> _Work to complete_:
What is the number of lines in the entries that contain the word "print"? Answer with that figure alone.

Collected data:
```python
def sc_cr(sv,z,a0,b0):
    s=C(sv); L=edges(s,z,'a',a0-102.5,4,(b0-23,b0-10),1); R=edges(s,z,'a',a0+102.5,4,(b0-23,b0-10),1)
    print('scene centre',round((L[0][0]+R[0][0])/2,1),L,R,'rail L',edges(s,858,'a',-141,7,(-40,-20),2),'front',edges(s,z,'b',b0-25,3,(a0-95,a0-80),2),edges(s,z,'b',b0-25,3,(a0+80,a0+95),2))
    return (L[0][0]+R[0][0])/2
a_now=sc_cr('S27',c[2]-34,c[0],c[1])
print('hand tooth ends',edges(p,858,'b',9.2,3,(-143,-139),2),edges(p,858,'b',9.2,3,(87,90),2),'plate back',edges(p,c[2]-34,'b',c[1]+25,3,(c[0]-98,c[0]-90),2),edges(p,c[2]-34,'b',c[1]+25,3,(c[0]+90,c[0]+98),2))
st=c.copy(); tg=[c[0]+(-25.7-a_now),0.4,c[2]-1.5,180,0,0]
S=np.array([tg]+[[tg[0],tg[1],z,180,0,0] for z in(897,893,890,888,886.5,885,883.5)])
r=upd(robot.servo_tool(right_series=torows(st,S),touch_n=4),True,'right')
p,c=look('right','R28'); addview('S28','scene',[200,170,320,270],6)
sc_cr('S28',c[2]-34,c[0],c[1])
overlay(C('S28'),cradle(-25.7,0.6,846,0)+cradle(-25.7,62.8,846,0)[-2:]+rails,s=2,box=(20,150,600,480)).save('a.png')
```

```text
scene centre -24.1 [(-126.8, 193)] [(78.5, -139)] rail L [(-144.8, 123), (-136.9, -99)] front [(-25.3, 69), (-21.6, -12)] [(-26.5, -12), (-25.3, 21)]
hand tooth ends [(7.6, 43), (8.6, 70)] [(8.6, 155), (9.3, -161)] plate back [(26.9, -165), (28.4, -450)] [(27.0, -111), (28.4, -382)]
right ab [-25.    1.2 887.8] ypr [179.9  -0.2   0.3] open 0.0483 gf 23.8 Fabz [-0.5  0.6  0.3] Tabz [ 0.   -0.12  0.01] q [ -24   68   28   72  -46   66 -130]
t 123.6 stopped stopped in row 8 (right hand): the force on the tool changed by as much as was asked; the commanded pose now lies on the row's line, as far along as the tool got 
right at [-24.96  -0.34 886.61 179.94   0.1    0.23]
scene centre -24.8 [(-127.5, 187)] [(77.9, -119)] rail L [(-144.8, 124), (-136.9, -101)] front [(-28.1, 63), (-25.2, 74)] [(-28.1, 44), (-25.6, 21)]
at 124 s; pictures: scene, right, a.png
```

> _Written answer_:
2